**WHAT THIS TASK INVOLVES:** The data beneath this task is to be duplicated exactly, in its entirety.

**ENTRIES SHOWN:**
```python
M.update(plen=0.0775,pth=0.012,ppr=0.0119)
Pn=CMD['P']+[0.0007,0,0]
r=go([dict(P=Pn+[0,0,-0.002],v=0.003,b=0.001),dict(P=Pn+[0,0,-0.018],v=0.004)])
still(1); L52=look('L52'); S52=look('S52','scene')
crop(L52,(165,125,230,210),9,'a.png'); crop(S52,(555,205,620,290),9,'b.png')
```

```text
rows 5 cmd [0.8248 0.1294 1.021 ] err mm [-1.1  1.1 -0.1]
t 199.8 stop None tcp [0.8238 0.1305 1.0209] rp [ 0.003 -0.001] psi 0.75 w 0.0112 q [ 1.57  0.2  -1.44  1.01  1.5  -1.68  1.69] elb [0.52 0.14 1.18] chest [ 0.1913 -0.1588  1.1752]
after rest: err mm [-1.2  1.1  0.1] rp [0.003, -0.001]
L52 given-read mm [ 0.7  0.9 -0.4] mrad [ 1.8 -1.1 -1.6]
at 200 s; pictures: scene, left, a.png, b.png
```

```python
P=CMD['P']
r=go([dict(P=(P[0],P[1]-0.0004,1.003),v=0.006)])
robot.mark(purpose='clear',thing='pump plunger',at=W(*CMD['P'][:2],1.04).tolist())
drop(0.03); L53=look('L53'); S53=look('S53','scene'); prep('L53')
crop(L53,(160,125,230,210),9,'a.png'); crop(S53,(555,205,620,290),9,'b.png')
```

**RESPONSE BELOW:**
```python
M.update(plen=0.0775,pth=0.012,ppr=0.0119)
Pn=CMD['P']+[0.0007,0,0]
r=go([dict(P=Pn+[0,0,-0.002],v=0.003,b=0.001),dict(P=Pn+[0,0,-0.018],v=0.004)])
still(1); L52=look('L52'); S52=look('S52','scene')
crop(L52,(165,125,230,210),9,'a.png'); crop(S52,(555,205,620,290),9,'b.png')
```

```text
rows 5 cmd [0.8248 0.1294 1.021 ] err mm [-1.1  1.1 -0.1]
t 199.8 stop None tcp [0.8238 0.1305 1.0209] rp [ 0.003 -0.001] psi 0.75 w 0.0112 q [ 1.57  0.2  -1.44  1.01  1.5  -1.68  1.69] elb [0.52 0.14 1.18] chest [ 0.1913 -0.1588  1.1752]
after rest: err mm [-1.2  1.1  0.1] rp [0.003, -0.001]
L52 given-read mm [ 0.7  0.9 -0.4] mrad [ 1.8 -1.1 -1.6]
at 200 s; pictures: scene, left, a.png, b.png
```

```python
P=CMD['P']
r=go([dict(P=(P[0],P[1]-0.0004,1.003),v=0.006)])
robot.mark(purpose='clear',thing='pump plunger',at=W(*CMD['P'][:2],1.04).tolist())
drop(0.03); L53=look('L53'); S53=look('S53','scene'); prep('L53')
crop(L53,(160,125,230,210),9,'a.png'); crop(S53,(555,205,620,290),9,'b.png')
```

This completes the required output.